笔趣阁 > 历史军事 > 冥姬 > 二、碎爱 世间一种酒名叫自醉(27)

玥劭带着一干人等来到了汜水之处首先查探着,这汜水中央被堵着的是何物?

泛着小舟来到水监利的府邸之处,众人能够看见的不过就是被大水淹没了的家宅,丝毫查不出任何的头绪。

络珈玄肆和巫司明清说道,“巫司既然能知过去与未来,为何不去探查,让汜霓城饱受旱灾之苦的缘由到底是为何?本王来之时,看见那汜霓城中的人都围着池边跪拜着,这是为何?”

巫司明清对着络珈玄肆说道,“这不过就是因为泪池是我城中的神池,众人敬拜着。我们顺应天命,顺应自然……”

络珈玄肆不解地摇着头,既然这样,要知道过去和未来有什么用?

“朝廷既然在此设立官员,也定有道理,所以这汜霓城不可一日无人管辖,光靠巫司一己之力,似乎也难办,我朝之中并没有规定,巫司可以作为城中的管辖之人,何况,巫司为女子。”

巫司明清抬起眼,有些防备地看着络珈玄肆,“王爷所言,是明清作为女子,不能够拥有管理的权利吗?汜霓城乃是信仰之城,明清作为巫司就能够管理汜霓子民!”

络珈玄肆看着巫司明清,她竟敢公然挑衅,“巫司,你们顺应天命,顺应自然,那么,即便刮风下雨,旱涝之灾,你们依旧在外跪拜着接受?简直笑话!我朝子民怎可这样被愚弄生命!你知晓过去和未来,有何用?!”

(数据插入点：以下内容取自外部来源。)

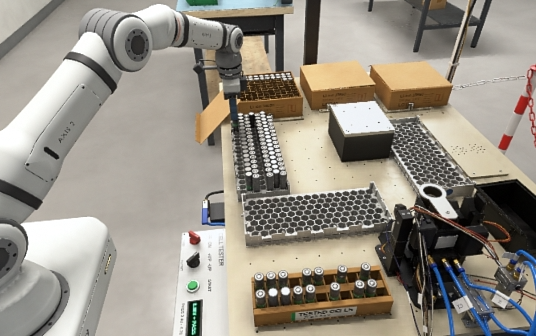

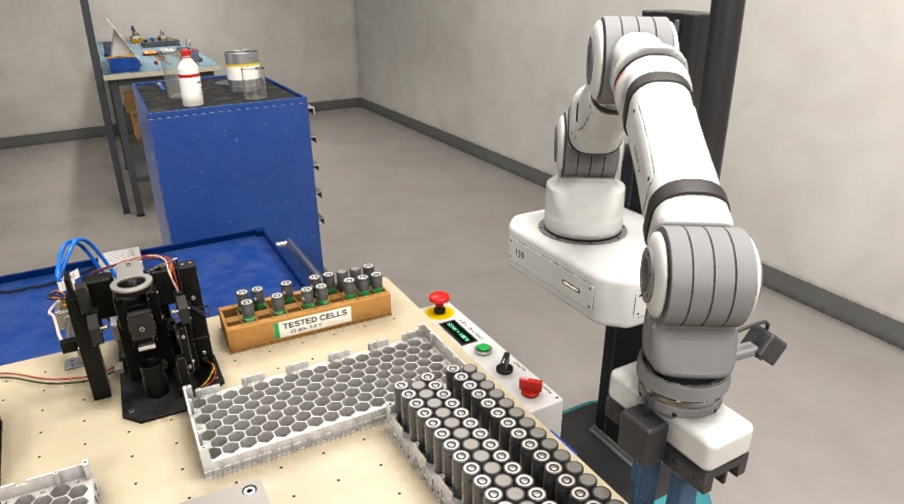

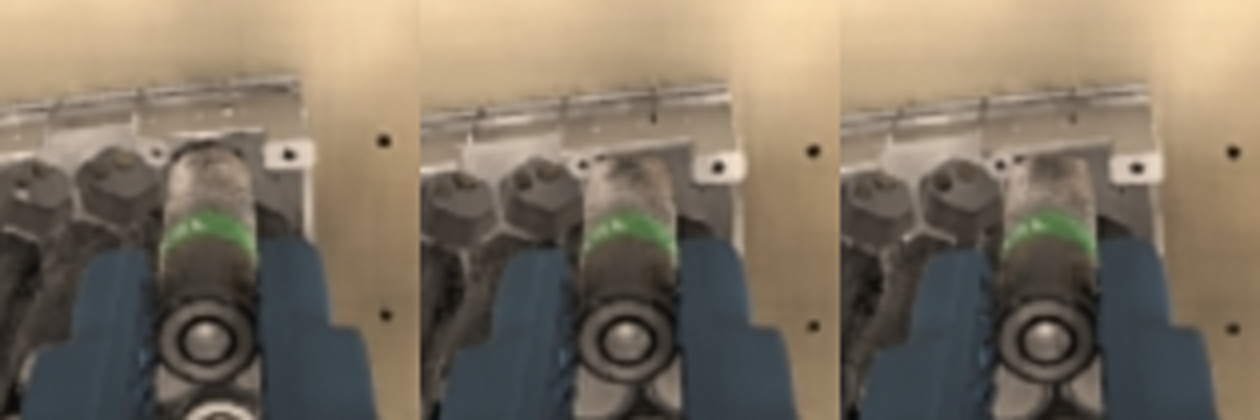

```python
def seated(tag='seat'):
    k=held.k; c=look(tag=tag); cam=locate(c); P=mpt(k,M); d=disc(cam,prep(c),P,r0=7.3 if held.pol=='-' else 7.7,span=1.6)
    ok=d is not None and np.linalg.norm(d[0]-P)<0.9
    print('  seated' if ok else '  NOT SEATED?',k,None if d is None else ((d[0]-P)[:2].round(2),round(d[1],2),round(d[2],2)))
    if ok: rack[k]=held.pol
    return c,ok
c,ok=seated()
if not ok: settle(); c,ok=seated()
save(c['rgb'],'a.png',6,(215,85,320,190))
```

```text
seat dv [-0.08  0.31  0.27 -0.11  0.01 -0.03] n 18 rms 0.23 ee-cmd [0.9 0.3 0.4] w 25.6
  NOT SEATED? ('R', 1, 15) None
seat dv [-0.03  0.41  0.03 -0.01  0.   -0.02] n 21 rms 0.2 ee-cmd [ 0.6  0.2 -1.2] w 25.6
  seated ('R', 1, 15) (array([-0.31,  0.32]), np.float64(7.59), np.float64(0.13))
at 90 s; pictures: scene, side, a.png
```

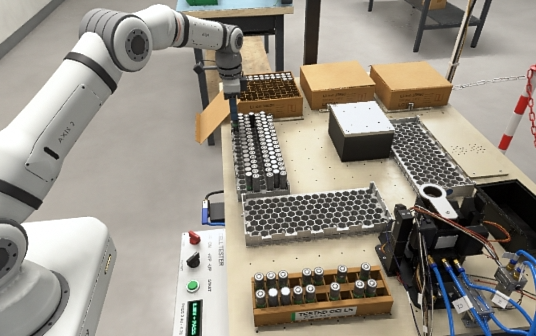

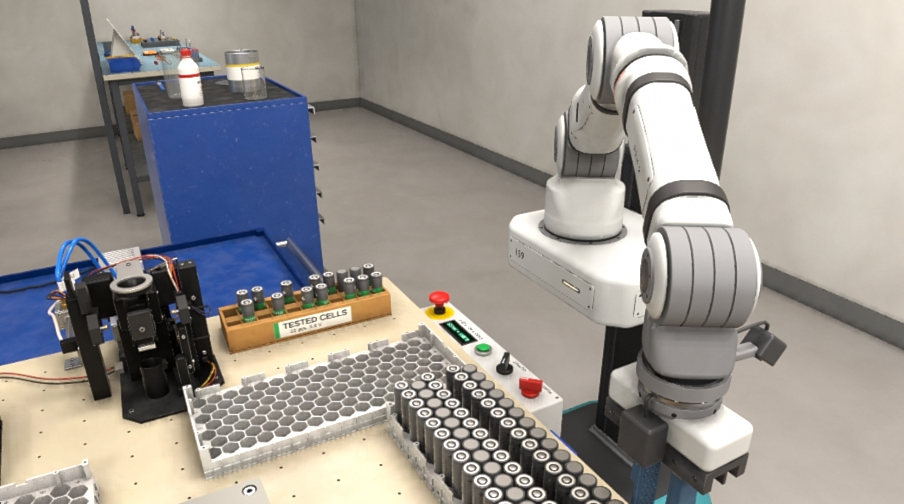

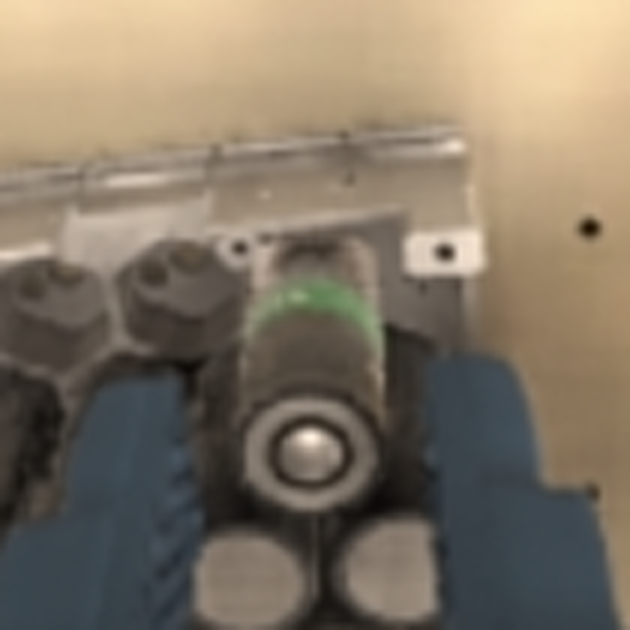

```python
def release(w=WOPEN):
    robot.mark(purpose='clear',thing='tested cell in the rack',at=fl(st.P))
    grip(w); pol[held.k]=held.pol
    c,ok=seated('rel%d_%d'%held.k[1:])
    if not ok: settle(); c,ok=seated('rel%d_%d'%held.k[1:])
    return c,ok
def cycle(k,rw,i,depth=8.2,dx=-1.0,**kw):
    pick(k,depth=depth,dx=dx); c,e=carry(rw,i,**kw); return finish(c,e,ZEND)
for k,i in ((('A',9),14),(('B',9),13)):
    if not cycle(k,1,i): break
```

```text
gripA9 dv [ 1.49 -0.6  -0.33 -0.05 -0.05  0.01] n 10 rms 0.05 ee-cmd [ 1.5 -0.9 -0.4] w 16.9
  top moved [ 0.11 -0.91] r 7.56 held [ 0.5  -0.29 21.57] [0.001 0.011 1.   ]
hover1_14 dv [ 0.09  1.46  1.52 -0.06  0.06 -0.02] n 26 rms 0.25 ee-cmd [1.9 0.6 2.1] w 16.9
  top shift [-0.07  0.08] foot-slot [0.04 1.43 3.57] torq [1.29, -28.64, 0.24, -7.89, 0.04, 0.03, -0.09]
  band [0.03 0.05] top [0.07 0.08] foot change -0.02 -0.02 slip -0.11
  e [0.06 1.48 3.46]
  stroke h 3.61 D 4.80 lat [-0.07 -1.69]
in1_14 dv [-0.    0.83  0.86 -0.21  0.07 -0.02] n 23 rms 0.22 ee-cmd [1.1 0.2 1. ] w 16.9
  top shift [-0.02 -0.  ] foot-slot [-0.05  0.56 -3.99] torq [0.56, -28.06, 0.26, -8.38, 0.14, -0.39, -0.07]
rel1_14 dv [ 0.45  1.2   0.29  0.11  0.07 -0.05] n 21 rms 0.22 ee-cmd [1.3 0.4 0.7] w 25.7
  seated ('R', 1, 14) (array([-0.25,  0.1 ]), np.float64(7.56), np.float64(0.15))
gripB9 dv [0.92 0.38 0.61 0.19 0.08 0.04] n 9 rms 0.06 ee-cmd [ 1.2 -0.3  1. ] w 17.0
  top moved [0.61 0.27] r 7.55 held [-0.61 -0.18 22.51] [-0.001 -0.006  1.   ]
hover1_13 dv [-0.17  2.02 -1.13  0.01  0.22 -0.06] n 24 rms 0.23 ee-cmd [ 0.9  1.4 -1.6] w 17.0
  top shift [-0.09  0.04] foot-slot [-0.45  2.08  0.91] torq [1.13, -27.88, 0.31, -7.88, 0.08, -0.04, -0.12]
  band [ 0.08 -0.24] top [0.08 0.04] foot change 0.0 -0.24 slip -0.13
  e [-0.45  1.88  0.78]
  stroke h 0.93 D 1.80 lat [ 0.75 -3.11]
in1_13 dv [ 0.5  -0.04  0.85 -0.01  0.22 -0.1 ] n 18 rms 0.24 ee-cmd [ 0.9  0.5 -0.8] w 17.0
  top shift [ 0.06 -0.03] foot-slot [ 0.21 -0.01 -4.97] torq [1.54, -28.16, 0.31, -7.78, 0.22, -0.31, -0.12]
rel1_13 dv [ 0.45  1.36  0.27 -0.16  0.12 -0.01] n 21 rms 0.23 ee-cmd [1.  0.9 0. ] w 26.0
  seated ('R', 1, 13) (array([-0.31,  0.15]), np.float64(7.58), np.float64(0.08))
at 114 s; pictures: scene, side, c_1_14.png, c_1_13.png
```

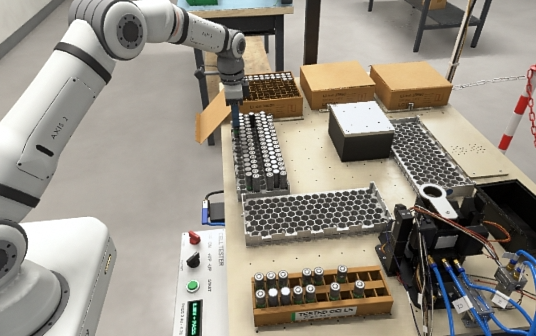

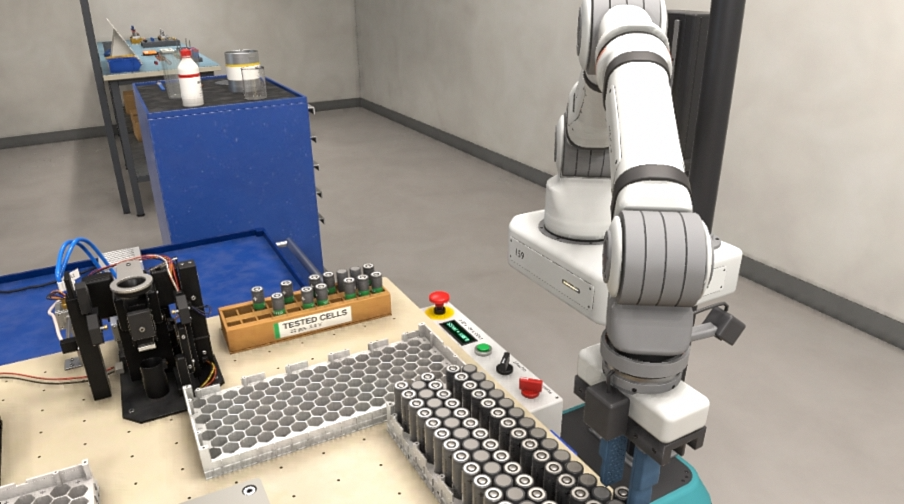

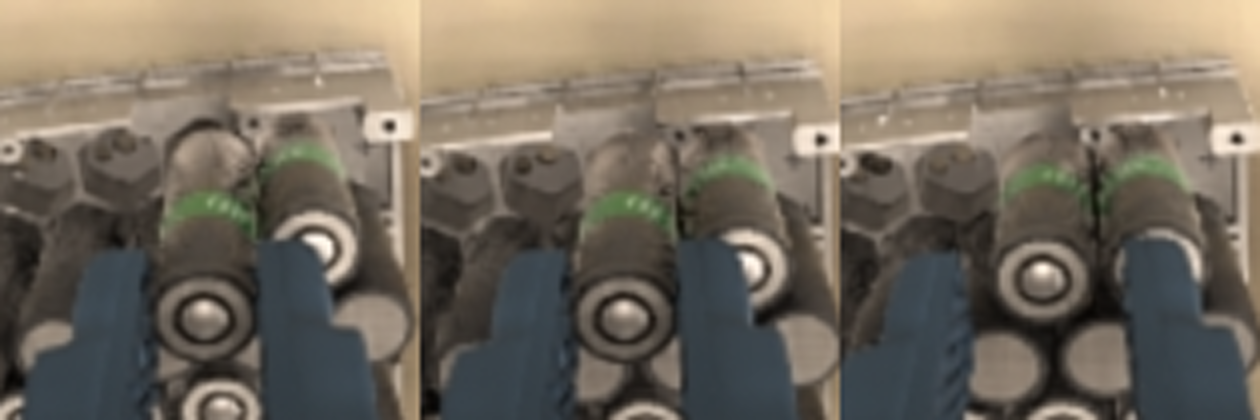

巫司明清后退一步,看着络珈玄肆嚣张的模样,欲运气一击,然而安贫居人隔开了二人之间,对着络珈玄肆和巫司明清说道,“你二人,不必在争执不下了。王爷,我们来汜霓,是为了探查汜霓官员为何会消失的原因,官员在此,也的确形同虚设,然而巫司有这样的能力,何不让她试一试,当然,巫司要以他们的性命为重……”

络珈玄肆一气之下对着安贫居人说道,“安贫居人,朝中之事不是你所了解的!巫司,本王会向王禀报,在此遣派几名官员,你接受好,不接受也罢,这是朝纲!是惯例!不容你挑衅,幻儿,我们走!”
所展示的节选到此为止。